Chris Tigra /

recostura

Tento sempre me lembrar que um país sem memória se esvazia. No final de 2020 iniciei um trabalho de pesquisa impulsionada por essa lembrança da qual não quero me esquecer, o que exige uma atenção contínua, um esforço pessoal enorme e incentivos imaginários constantes em busca de sentidos. Também foi por causa de uma inquietude pessoal para melhor compreensão da história brasileira tão desde sempre contada sob a insistente perspectiva colonialista, elitista, classista…branca. Por último, mas não necessariamente nessa ordem de importância, tem a ver comigo, de onde vim, os que vieram antes, essa coisa toda. Diante de tudo a vontade de achar os elos e conectá-los com o agora.

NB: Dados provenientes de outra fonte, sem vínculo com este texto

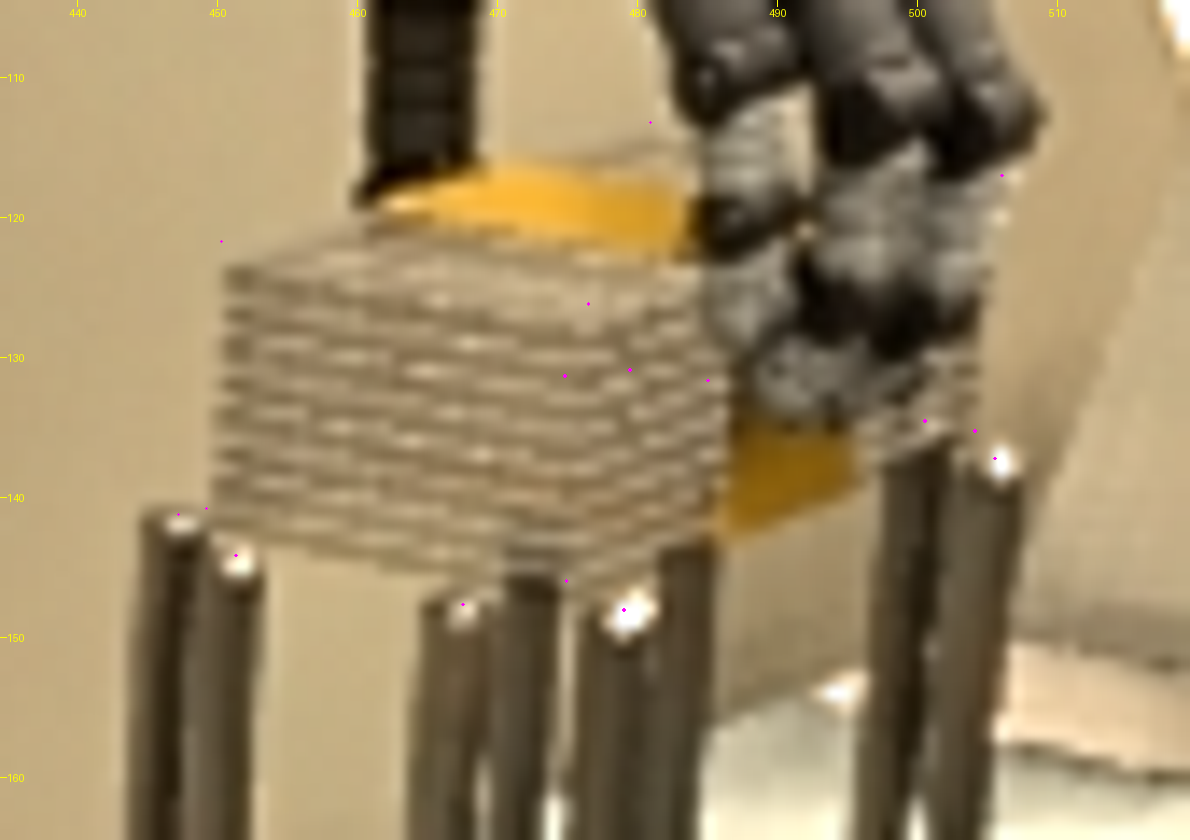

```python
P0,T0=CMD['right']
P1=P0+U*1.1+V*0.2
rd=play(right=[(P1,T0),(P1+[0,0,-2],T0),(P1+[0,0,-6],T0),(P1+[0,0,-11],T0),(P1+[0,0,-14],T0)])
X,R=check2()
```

Objeto de tortura e aprisionamento dos negros escravizados no Brasil – acervo da Biblioteca Nacional

RECOSTURA partiu das palavras “escrava”, “escravo”, “escravidão” e tudo mais que deriva ou se desdobra daí. Comecei a investigação no Arquivo Nacional brasileiro, movida por uma curiosidade enorme de como e do quê e de qual forma isso consta na memória oficial do país. De maneira desordenada me deparei com inúmeros resultados sobre o assunto, de cartas de compra e venda de escravos  – diferentes tipos de negociação do que era legalmente considerado propriedade do “seu senhor” -,  até desenhos iconográficos do século XVI, bem como fotografias etnográficas curiosas sobre o negro brasileiro e sua cultura, dentre outros.

Através da pesquisa, tenho recolhido materiais com o propósito de deixar emergir novas revelações. Aproprio-me de imagens de séculos passados capturadas originalmente para mostrar o negro sob um ponto de vista antropológico, reimprimindo-as em papel ou tecido e com agulha e linha tenho percorrido imagens antigas tecendo novos caminhos, dando vazão a imaginários, me guiando pelo desejo de reconexão e reação, pensando que a recostura só acontece quando algo foi descosturado. Nesses momentos eu penso na trama entre passado e presente e futuro, representado pelas pontas soltas das linhas.

Recostura, “Tobossis ou Pegá a visão”. Bordado s/fotografia. Chris Tigra, 2020
Recostura, processos, Chris Tigra, 2021

Desde então tudo se desdobra em mim,  o cruzamento com a escravidão contemporânea, Minas Gerais por exemplo está no topo do ranking da chamada Lista Suja de 2021 e o chamado “elemento servil” de antigamente nunca deixou de servir e o perfil prevalece o mesmo, pretos e pardos. Os discursos pré e anti abolicionistas, conservadores X liberais daquela época onde o aprisionamento da liberdade dos negros por parte dos brancos era declarado de fato, outro exemplo, estão disponíveis na biblioteca do Senado Federal  e não se parecem tão distantes da retórica de hoje. Ligando os pontos e percebendo que o tempo tem a ver mesmo com uma percepção, porém não linear e muito mais ampla das coisas, o desejo de um futuro diferente se apresenta e acontecem por aqui também os desdobramentos de linguagens e na matéria, a agulha é minha amiga mas me faz furar o papel de um jeito violento porque não há outra forma mesmo, no tecido não, ela atravessa a linha e imediatamente se integra a ele pois são matérias irmãs. A tinta é outra coisa e experimento diferentes superfícies, a intervenção de elementos diversos incluindo os naturais como água e fogo e os encontros, as pessoas, as palavras, o território, os sonhos, o som, as coisas da vida são suportes ou gatilhos, ver, perceber, escutar, agir, recosturar, rever, reaprender, reconfigurar, reconstituir a graça com as ferramentas que tenho nas mãos é o desafio que me dei.